Check the appropriate box below if the Form 8-K filing is intended to
simultaneously satisfy the filing obligation of the registrant under any of the
following provisions:
[ ]  Written communications pursuant to Rule 425 under the Securities Act (17
     CFR 230.425)
[ ]  Soliciting material pursuant to Rule 14a-12 under the Exchange Act (17 CFR
     240.14a-12)
[ ]  Pre-commencement communications pursuant to Rule 14d-2(b) under the
     Exchange Act (17 CFR 240.14d-2(b))
[ ]  Pre-commencement communications pursuant to Rule 13e-4(c) under the
     Exchange Act (17 CFR 240.13e-4(c))
                    _________________________________________





Item 1.01  Entry into a Material Definitive Agreement.

     Today, McDermott International Inc. issued a press release announcing that
on March 18, 2005, BWX Technologies, Inc. entered into the First Amendment to
BWXT's Revolving Credit Agreement. A copy of the amendment and press release are
included as exhibits 10.1 and 99.1, respectively, to this report and are
incorporated by reference.

     Other parties to the First Amendment include BWXT Services, Inc. and BWXT
Federal Services, Inc., as guarantors, and The Bank of Nova Scotia, Wells Fargo
Bank, N.A., Allied Irish Banks, PLC, Compass Bank, Amegy Bank of Texas, N.A.,
and Calyon, New York Branch, as lenders. BWXT Services, Inc. and BWXT Federal
Services, Inc. are wholly-owned subsidiaries of McDermott.
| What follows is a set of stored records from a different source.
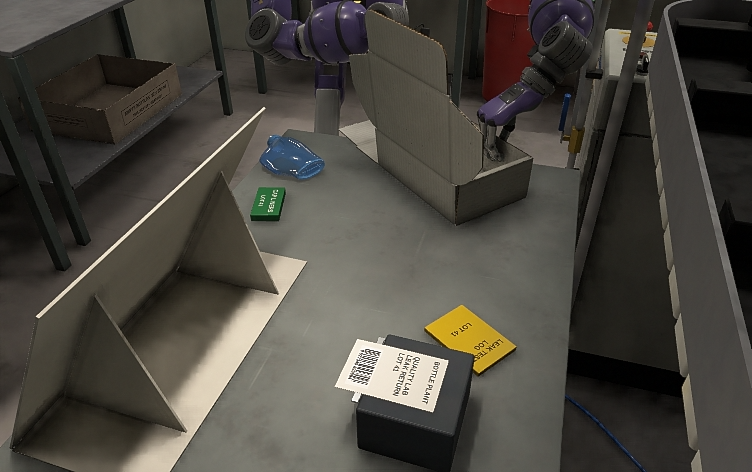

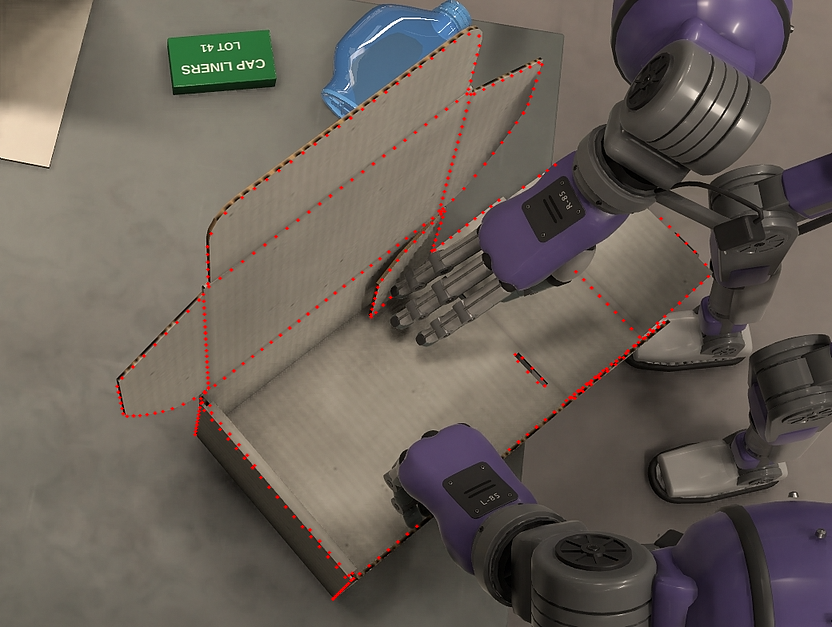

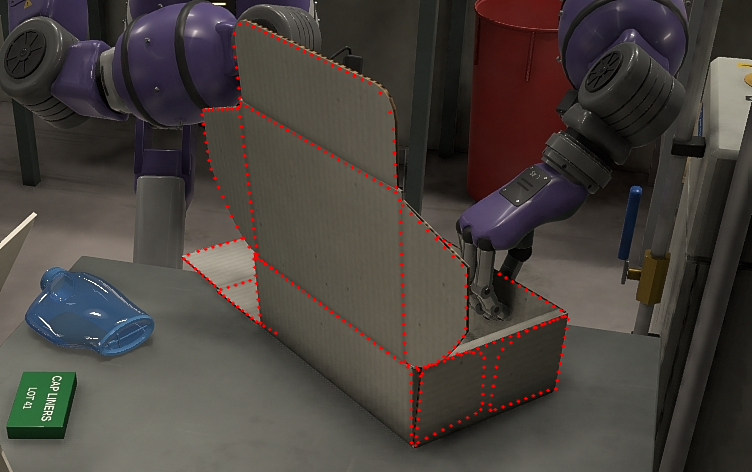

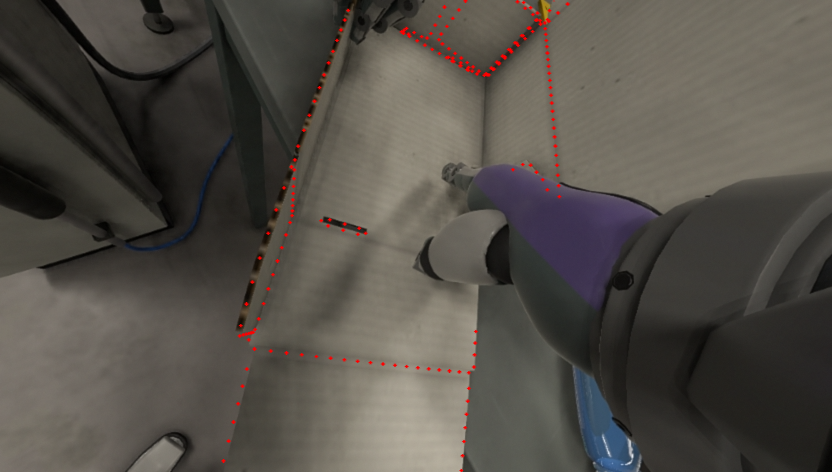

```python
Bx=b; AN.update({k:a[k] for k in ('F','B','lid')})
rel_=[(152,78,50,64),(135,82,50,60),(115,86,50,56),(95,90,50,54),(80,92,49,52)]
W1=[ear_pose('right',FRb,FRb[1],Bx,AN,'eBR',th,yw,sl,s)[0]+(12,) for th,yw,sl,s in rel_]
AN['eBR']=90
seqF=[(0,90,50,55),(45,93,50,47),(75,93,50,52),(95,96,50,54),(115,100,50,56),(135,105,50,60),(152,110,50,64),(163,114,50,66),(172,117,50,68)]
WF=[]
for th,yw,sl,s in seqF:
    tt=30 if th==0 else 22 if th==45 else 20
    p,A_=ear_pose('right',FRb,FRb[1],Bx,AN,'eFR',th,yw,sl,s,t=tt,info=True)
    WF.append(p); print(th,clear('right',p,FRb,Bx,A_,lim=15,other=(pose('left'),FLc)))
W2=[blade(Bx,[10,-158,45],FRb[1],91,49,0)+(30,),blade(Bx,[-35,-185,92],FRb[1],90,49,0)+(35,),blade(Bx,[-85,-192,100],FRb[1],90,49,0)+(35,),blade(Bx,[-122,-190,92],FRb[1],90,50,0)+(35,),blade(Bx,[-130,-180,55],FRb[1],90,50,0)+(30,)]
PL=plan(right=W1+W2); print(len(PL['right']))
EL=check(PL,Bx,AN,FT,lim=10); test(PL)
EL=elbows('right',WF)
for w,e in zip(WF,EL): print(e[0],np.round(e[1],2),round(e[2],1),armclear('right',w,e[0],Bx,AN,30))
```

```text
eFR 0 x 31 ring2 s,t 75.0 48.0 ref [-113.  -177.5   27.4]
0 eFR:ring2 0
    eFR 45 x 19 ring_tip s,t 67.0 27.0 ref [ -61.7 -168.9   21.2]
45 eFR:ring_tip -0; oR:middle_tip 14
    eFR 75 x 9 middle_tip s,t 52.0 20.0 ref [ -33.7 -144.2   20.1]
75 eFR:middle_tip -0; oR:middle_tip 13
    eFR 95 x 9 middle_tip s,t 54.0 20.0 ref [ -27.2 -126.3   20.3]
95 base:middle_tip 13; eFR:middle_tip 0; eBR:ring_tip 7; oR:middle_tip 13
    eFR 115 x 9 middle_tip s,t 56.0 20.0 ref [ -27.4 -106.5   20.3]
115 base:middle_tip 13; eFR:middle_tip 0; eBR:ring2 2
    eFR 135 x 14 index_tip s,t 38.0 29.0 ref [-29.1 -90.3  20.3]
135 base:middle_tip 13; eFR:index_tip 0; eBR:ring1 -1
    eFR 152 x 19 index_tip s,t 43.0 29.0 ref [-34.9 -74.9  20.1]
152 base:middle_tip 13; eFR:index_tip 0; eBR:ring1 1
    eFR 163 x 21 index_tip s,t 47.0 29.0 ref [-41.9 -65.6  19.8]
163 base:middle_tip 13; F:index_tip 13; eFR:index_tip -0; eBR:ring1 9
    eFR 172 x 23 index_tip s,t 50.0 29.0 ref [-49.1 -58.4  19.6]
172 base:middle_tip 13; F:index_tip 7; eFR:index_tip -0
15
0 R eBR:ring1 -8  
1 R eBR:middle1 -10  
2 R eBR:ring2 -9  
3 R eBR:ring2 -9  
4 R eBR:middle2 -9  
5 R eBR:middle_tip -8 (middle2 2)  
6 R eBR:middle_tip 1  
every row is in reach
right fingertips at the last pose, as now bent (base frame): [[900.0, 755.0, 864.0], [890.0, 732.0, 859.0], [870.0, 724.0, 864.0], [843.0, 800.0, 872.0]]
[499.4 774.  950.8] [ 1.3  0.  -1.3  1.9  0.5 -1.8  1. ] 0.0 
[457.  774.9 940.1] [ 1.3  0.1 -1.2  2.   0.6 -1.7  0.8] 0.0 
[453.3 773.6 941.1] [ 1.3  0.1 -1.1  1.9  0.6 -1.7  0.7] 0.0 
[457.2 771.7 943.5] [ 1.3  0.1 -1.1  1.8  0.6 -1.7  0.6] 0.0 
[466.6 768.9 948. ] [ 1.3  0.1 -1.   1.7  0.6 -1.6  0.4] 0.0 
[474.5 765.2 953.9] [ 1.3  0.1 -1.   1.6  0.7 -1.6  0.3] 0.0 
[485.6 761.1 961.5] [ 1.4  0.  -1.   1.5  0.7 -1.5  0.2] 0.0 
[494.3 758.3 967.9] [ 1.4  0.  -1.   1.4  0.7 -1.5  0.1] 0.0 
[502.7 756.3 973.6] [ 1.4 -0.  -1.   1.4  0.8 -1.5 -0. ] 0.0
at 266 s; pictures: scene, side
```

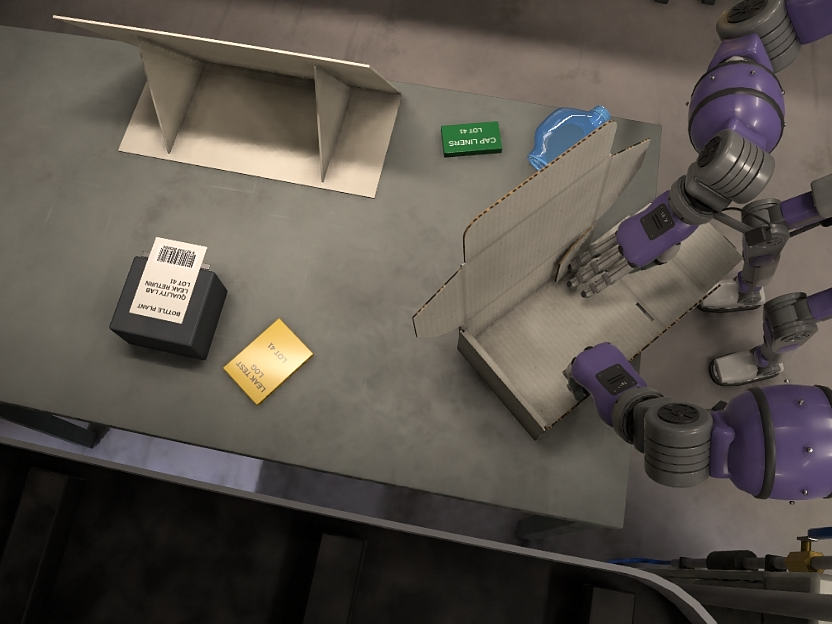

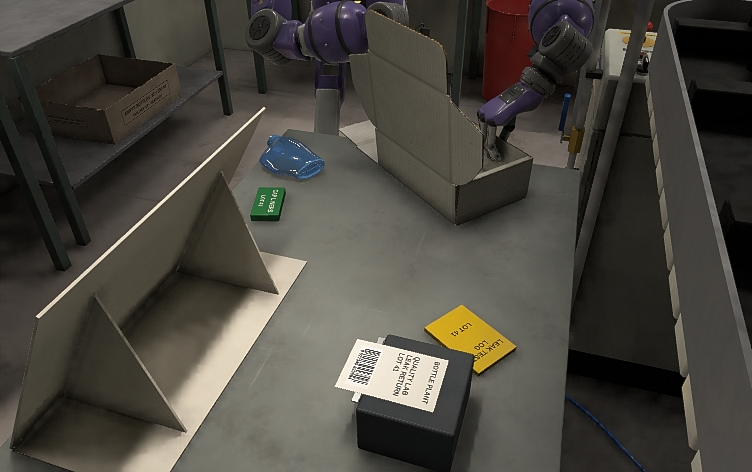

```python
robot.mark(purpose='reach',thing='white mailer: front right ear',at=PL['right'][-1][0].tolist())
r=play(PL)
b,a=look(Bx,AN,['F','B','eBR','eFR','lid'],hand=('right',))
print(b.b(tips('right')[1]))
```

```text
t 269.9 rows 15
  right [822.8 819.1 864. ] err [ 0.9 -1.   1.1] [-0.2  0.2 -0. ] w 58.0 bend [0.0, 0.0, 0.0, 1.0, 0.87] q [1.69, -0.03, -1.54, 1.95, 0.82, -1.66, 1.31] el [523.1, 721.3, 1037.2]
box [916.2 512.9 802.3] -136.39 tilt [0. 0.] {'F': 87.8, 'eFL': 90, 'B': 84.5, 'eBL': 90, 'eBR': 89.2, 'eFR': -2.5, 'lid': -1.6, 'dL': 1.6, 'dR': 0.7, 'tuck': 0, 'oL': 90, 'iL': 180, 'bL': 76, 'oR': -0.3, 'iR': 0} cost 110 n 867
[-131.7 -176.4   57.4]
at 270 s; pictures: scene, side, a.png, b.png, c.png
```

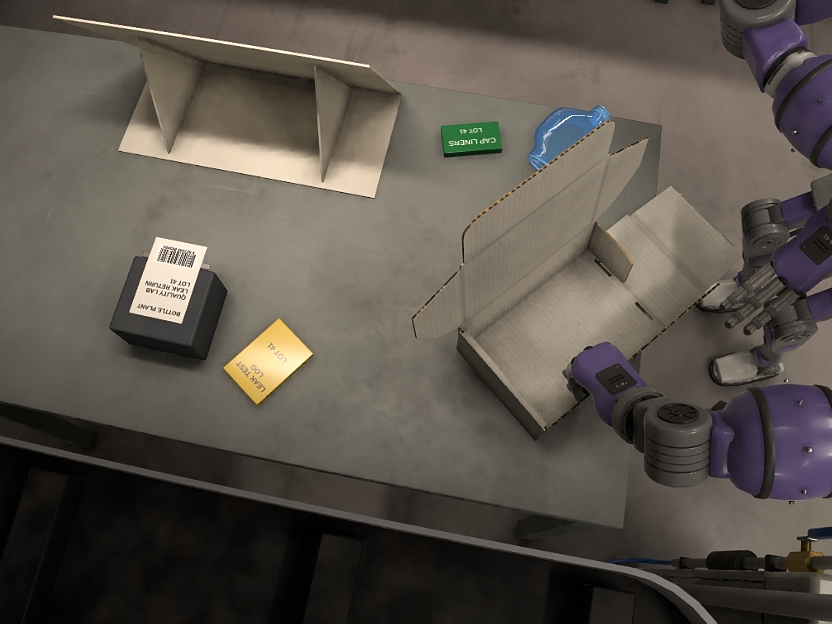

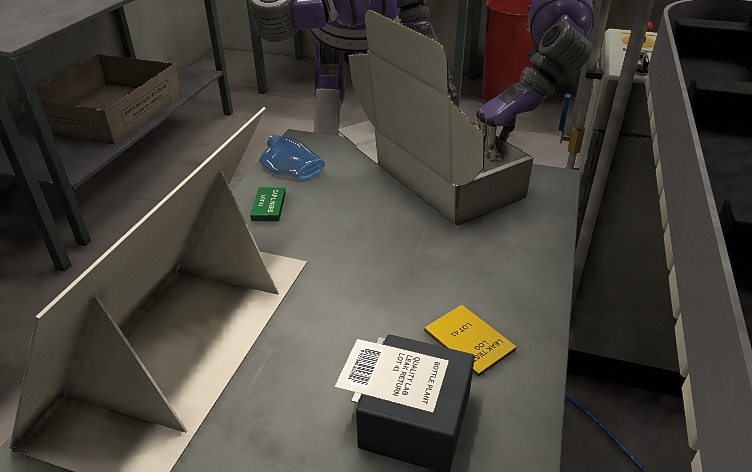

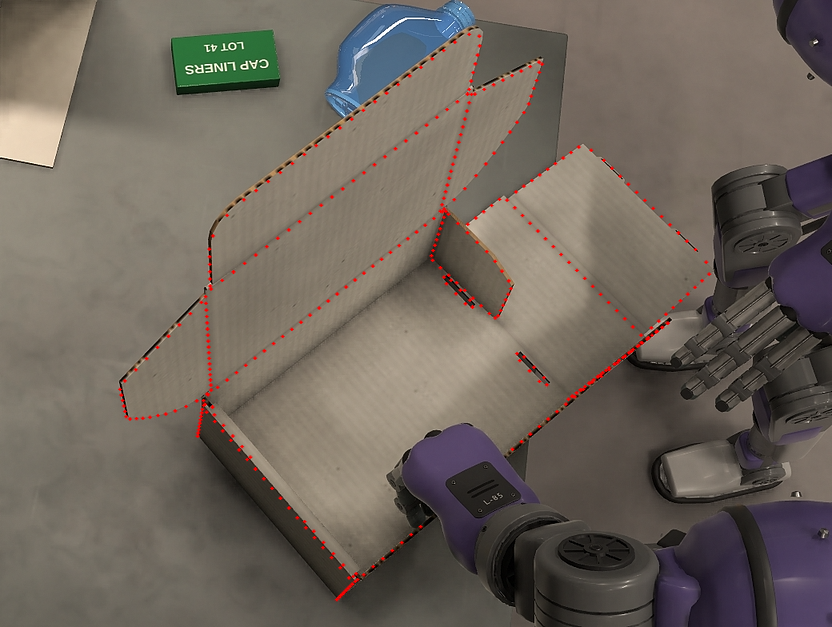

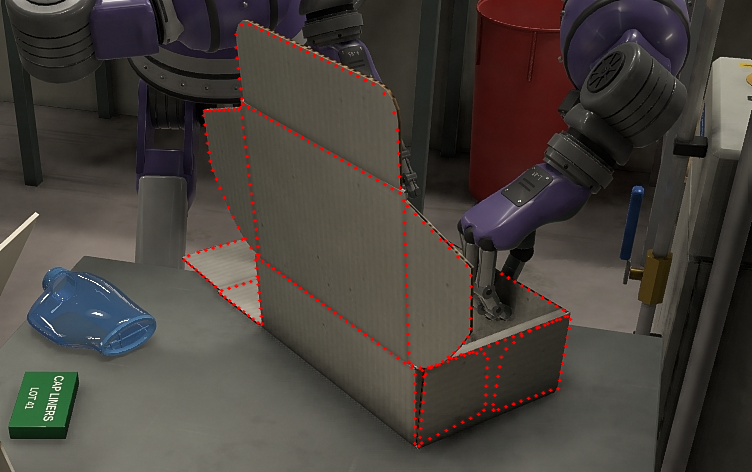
Item 9.01  Financial Statements and Exhibits.

     (c) Exhibits

         10.1    First Amendment to Revolving Credit Agreement dated March 18,
                 2005.

         99.1    Press Release dated March 24, 2005.



                                   SIGNATURES


Pursuant to the requirements of the Securities Exchange Act of 1934, the
registrant has duly caused this report to be signed on its behalf by the
undersigned thereunto duly authorized.



                                               McDERMOTT INTERNATIONAL, INC.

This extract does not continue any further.